Reagan’s tools of democratic advance put their back into support for Poland, including smuggling mimeograph machines, books, and other forms of support to that country’s vast opposition.
Poland’s opposition leaders knew that while the United States was beginning to engage with the communist government, it was backing them. In his 1987 trip to Poland, Bush also met with Lech Wałęsa, then under semi-house arrest in Gdansk.
The communists didn’t like US support for democracy. Jaruzelski complained that Solidarity was nothing but a bunch of malcontents that gathered at the US ambassador’s house for dinner. But the United States played its hand well. The communists needed US engagement and an end to economic pressure. And they accepted reengagement with the Reagan administration on its terms. By 1989, Poland’s prime minister was from Solidarity and wasted no time dismantling communist rule.

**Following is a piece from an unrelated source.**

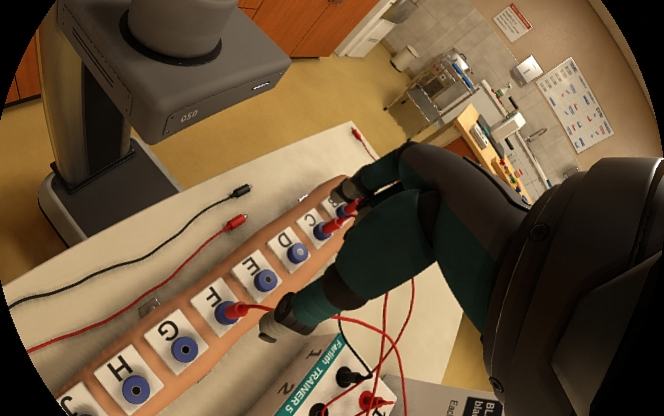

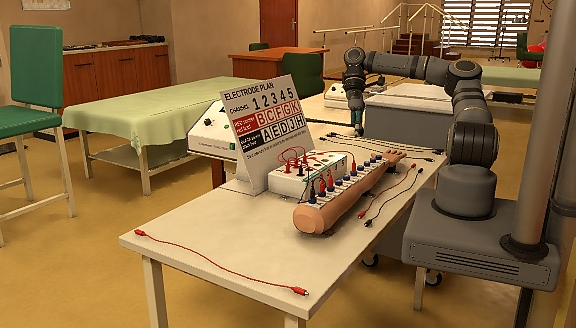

Of course, Belarus in the 2020s is not Poland in the 1980s. Russian President Vladimir Putin is a bloody-minded tyrant closer to Joseph Stalin than to the reform-minded Soviet leader Mikhail Gorbachev. Policy approaches seldom repeat. But they can sometimes rhyme. The Trump administration now has some traction in engaging with Lukashenka’s regime. It should keep that engagement up and look for tactical opportunities. But it should also supplement regime talks with a second track that invests in the Belarusian people. Instead of cutting funding for Radio Free Europe/Radio Liberty and trying to do the same to NED, the administration could boost it and find other ways to increase its outreach to Belarus’s civil society.